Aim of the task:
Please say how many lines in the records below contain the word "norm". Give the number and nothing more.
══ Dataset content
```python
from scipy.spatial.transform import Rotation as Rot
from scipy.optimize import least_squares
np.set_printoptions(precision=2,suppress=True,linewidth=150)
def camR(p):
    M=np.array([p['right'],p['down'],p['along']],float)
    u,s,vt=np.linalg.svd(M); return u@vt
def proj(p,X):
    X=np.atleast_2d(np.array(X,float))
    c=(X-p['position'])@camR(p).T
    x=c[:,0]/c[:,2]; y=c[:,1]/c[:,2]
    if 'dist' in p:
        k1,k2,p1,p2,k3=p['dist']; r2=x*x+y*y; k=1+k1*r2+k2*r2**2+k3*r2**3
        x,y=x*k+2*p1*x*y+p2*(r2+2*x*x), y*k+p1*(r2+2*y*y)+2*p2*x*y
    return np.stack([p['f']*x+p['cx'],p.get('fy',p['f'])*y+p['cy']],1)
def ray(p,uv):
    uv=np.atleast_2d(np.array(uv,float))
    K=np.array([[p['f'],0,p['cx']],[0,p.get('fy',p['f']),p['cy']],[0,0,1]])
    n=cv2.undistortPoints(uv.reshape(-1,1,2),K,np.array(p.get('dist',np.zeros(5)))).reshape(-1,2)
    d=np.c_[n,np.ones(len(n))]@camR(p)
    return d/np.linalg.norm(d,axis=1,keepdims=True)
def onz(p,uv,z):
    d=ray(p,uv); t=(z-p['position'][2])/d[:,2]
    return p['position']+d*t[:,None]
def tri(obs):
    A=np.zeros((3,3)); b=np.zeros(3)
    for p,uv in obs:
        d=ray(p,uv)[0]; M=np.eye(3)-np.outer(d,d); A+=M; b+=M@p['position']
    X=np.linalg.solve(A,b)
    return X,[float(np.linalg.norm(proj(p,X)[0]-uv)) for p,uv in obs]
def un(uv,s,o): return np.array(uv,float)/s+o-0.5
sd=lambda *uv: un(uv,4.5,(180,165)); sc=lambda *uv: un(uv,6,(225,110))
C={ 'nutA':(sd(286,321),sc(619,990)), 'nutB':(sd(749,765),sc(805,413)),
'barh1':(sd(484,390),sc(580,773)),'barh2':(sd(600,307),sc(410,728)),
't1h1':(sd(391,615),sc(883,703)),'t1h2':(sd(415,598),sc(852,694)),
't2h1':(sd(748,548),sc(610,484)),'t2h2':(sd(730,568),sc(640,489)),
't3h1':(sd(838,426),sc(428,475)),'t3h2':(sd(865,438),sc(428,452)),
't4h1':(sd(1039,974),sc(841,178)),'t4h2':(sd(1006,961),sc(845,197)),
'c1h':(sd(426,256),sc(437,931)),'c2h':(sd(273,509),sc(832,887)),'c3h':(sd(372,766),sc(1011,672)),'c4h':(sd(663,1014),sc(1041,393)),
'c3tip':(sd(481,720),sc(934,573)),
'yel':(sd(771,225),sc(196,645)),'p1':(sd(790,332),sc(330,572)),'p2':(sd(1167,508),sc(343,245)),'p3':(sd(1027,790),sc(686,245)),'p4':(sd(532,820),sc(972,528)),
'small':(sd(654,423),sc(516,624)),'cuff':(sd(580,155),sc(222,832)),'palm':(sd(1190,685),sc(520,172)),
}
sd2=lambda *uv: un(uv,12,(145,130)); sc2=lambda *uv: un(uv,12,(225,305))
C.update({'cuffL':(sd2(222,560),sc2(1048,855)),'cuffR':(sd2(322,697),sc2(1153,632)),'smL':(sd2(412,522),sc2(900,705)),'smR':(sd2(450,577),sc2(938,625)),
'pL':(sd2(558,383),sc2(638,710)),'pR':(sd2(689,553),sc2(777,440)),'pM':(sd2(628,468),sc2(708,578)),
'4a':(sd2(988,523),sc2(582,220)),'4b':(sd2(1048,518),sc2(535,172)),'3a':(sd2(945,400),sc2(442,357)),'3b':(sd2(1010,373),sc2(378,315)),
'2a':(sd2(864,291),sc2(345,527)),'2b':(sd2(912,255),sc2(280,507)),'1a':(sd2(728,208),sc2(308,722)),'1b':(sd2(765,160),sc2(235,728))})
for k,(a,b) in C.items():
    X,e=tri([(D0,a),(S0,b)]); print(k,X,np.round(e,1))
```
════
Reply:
2